Now check below code example for what I want to suggest:

>>> "Hi, how are you?".split()
['Hi,', 'how', 'are', 'you?'] # it has , with Hi
>>> "Hi, how are you?".replace(',', ' ').split()
['Hi', 'how', 'are', 'you?'] # , replaced by space then split

loop:

>>> for word in "Hi, how are you?".replace(',', ' ').split():
...  print word
... 
Hi
how
are
you?

Now, how to count frequency:

One way is use Counter as @Michael suggested, but to use your approach in which you wants to start from empty dict. Do something like this code:

words = f.read()
wordfreq = {}
for word in .replace(', ',' ').split():
    wordfreq[word] = wordfreq.setdefault(word, 0) + 1
    #                ^^ add 1 to 0 or old value from dict 

What I am doing?: because initially wordfreq is empty you can’t assign to wordfreq[word] at first time(it will rise key exception). so I used setdefault dict method.

dict.setdefault(key, default=None) is similar to get(), but will set dict[key]=default if key is not already in dict. So for first time when a new word comes I set it with 0 in dict using setdefault then add 1 and assign to same dict.

I written an equivalent code using with open instead of single open.

with open('~/Desktop/file') as f:
    words = f.read()
    wordfreq = {}
    for word in words.replace(',', ' ').split():
        wordfreq[word] = wordfreq.setdefault(word, 0) + 1
print wordfreq

That runs like this:

$ cat file  # file is 
this is the textfile, and it is used to take words and count
$ python work.py  # indented manually 
{'and': 2, 'count': 1, 'used': 1, 'this': 1, 'is': 2, 
 'it': 1, 'to': 1, 'take': 1, 'words': 1, 
 'the': 1, 'textfile': 1}

Using re.split(pattern, string, maxsplit=0, flags=0)

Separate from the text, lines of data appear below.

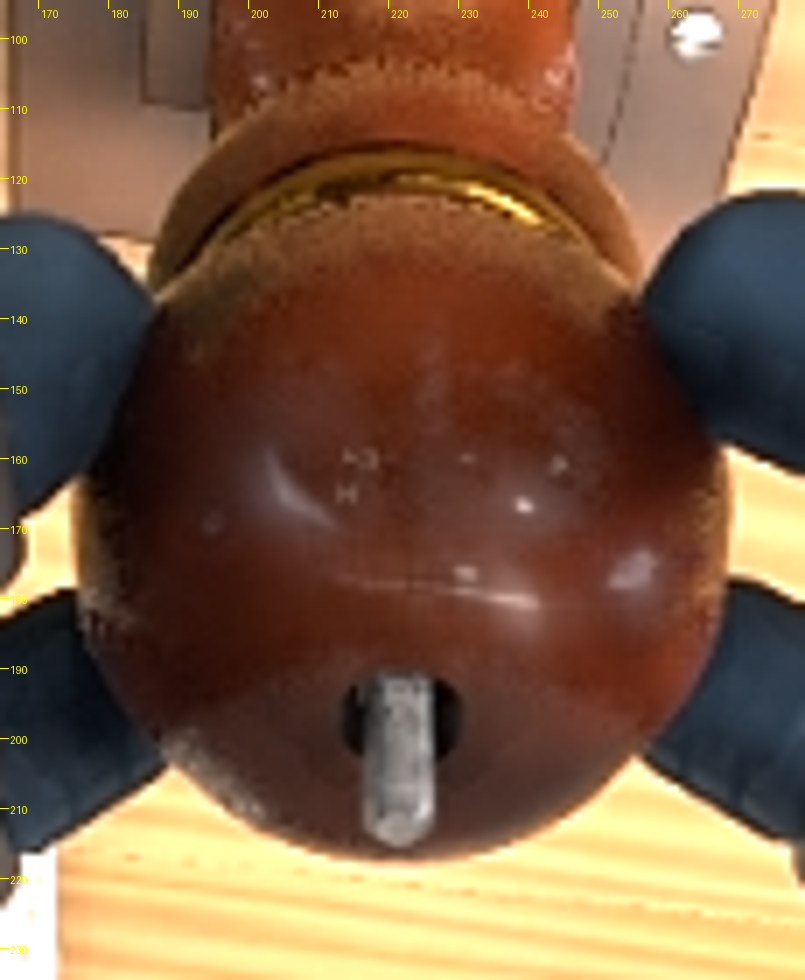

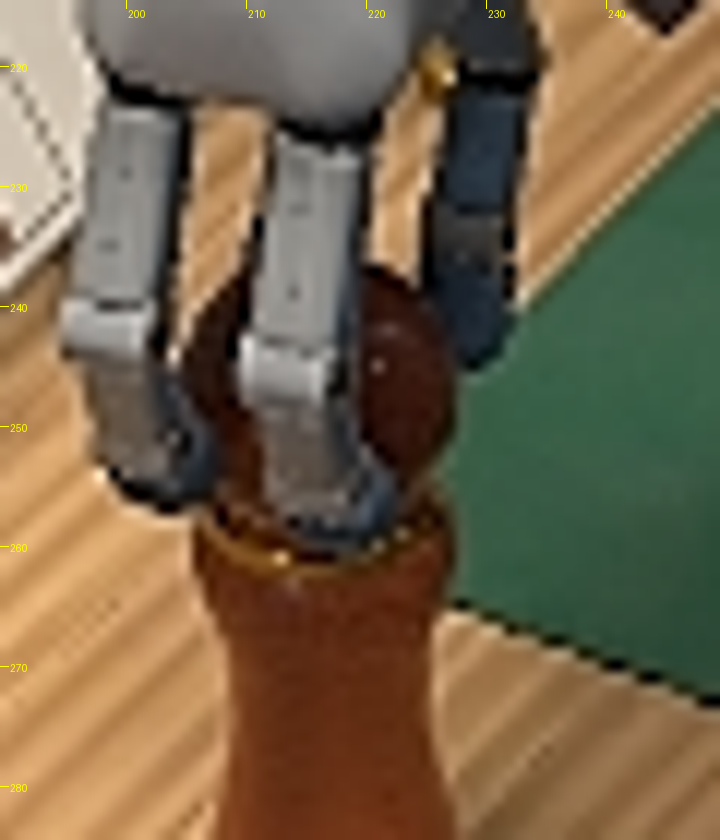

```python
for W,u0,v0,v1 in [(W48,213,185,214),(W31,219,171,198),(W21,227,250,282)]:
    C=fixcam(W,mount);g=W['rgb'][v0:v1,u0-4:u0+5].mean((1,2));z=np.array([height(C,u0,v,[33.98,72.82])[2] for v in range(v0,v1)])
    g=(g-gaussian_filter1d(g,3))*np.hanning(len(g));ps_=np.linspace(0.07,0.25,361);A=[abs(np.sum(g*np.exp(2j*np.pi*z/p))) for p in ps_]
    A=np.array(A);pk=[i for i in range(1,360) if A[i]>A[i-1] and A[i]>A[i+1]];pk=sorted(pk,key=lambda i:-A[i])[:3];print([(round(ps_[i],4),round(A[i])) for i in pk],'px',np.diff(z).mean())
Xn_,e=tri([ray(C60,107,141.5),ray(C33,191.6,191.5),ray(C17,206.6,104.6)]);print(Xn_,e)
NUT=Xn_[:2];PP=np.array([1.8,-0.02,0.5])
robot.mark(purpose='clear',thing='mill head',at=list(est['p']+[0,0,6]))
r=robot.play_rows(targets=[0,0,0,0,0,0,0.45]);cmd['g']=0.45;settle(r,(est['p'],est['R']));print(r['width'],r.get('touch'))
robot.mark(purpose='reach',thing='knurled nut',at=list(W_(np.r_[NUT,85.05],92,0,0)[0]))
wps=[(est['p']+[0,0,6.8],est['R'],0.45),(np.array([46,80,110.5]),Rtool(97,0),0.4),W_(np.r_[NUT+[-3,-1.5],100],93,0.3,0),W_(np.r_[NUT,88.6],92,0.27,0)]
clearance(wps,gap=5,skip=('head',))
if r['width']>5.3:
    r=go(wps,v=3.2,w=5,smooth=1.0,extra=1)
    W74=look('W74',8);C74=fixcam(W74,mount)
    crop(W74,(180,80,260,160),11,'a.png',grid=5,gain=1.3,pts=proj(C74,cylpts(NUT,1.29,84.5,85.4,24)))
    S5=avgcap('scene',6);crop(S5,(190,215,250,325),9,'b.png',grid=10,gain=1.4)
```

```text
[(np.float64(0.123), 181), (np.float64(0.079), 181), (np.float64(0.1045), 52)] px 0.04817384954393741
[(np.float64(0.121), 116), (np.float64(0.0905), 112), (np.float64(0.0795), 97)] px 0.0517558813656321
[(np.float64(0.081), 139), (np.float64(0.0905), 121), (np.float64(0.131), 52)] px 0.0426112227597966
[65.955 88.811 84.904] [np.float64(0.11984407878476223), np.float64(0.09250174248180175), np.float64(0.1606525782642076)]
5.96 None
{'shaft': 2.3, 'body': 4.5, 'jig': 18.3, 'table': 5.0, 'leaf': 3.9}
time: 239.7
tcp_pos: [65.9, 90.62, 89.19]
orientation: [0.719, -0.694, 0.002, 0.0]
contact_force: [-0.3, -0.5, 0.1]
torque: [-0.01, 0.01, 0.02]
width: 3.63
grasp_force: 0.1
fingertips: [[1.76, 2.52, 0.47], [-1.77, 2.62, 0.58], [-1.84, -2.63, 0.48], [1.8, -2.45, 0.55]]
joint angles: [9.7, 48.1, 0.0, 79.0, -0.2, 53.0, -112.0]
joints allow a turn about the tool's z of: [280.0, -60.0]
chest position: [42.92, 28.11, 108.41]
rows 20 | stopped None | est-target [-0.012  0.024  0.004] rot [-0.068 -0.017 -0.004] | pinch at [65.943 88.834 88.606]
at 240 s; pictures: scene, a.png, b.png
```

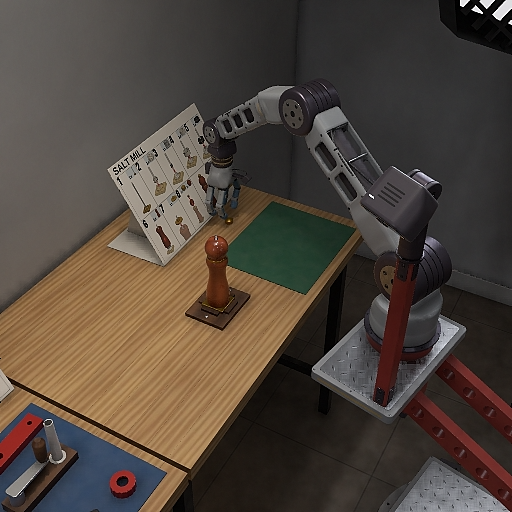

Just change for loop: for i in re.split(r"[,\s]+", words):, that should produce correct output.

Edit: better to find all alphanumeric character because you may have more than one punctuation symbols.

>>> re.findall(r'[\w]+', words) # manually indent output  
['this', 'is', 'the', 'textfile', 'and', 
  'it', 'is', 'used', 'to', 'take', 'words', 'and', 'count']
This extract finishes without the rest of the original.